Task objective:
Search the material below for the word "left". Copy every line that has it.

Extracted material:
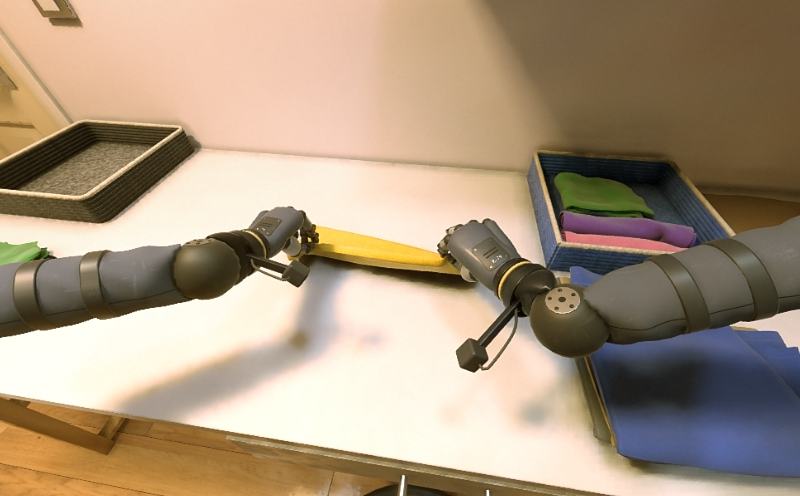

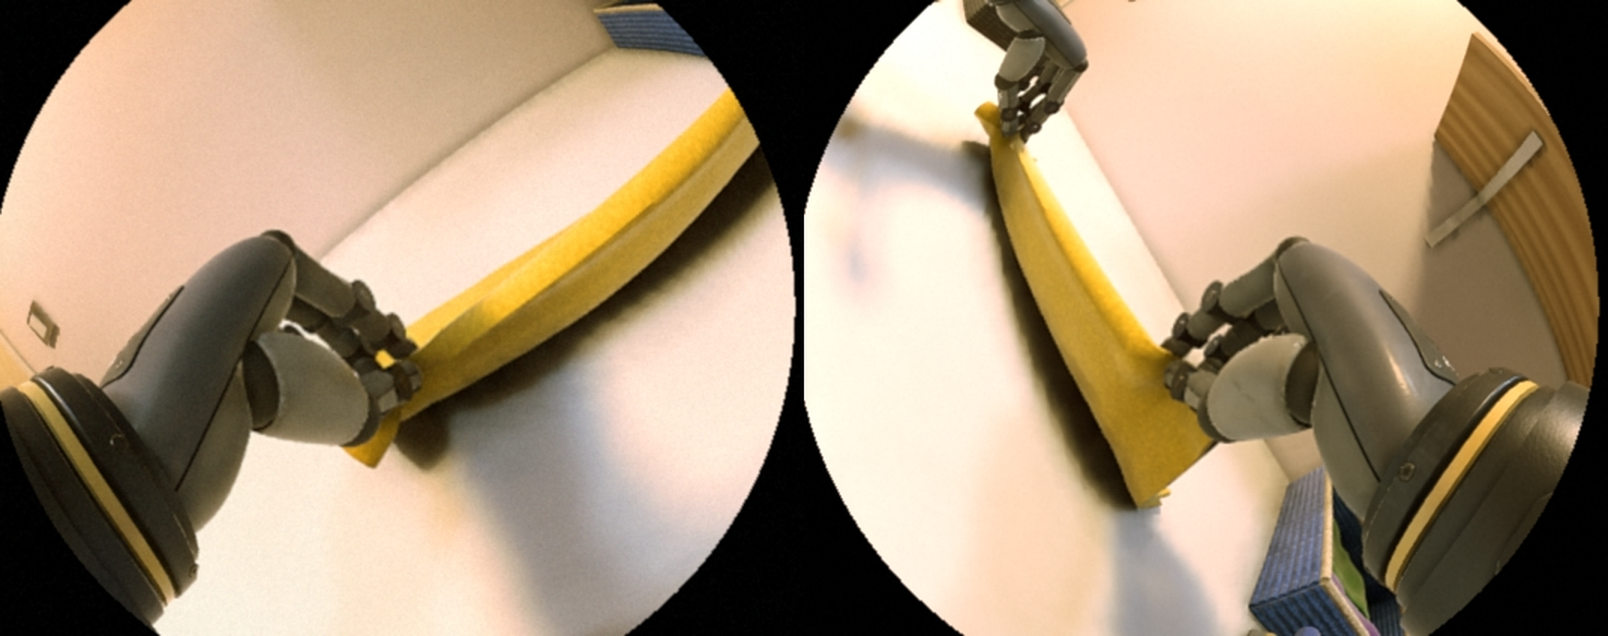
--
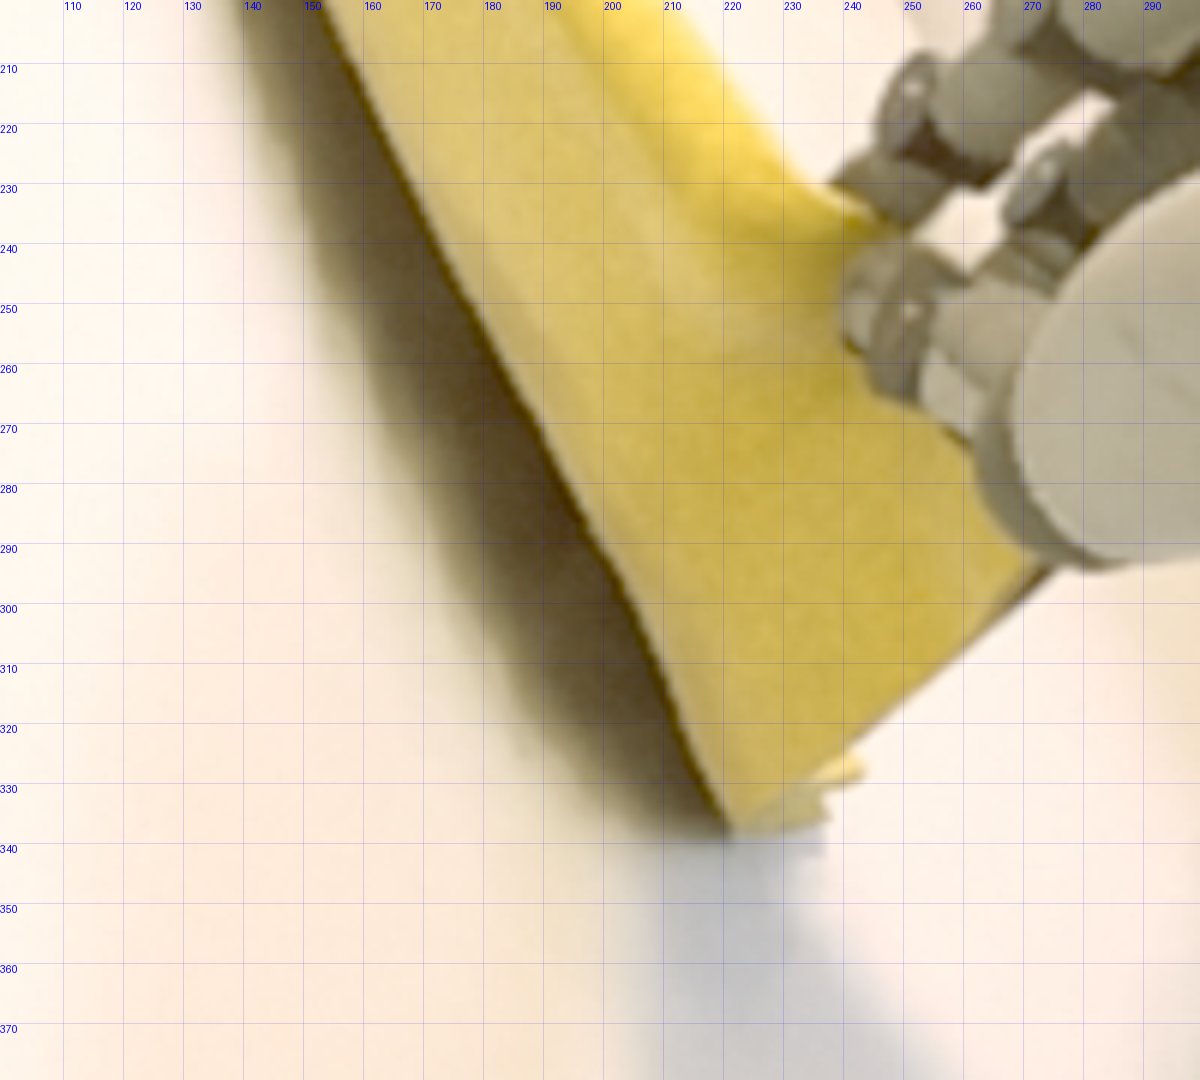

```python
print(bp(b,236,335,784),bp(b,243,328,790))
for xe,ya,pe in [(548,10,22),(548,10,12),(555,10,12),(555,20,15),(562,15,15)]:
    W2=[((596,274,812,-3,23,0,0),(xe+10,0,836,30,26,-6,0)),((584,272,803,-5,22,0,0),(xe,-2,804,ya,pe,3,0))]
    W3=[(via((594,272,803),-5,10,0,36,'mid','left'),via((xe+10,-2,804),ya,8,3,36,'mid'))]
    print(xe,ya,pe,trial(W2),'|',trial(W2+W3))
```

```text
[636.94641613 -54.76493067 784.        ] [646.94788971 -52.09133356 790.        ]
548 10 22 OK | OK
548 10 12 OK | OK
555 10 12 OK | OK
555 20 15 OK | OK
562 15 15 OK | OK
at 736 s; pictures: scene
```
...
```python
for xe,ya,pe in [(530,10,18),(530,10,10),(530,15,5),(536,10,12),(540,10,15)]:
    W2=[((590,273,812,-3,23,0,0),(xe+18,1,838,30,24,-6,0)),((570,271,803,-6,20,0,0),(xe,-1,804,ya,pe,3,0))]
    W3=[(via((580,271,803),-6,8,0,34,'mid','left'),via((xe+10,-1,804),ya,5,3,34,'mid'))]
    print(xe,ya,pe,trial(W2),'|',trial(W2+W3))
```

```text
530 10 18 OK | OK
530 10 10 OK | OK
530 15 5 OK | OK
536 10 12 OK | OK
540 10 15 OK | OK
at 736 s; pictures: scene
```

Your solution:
    W3=[(via((594,272,803),-5,10,0,36,'mid','left'),via((xe+10,-2,804),ya,8,3,36,'mid'))]
    W3=[(via((580,271,803),-6,8,0,34,'mid','left'),via((xe+10,-1,804),ya,5,3,34,'mid'))]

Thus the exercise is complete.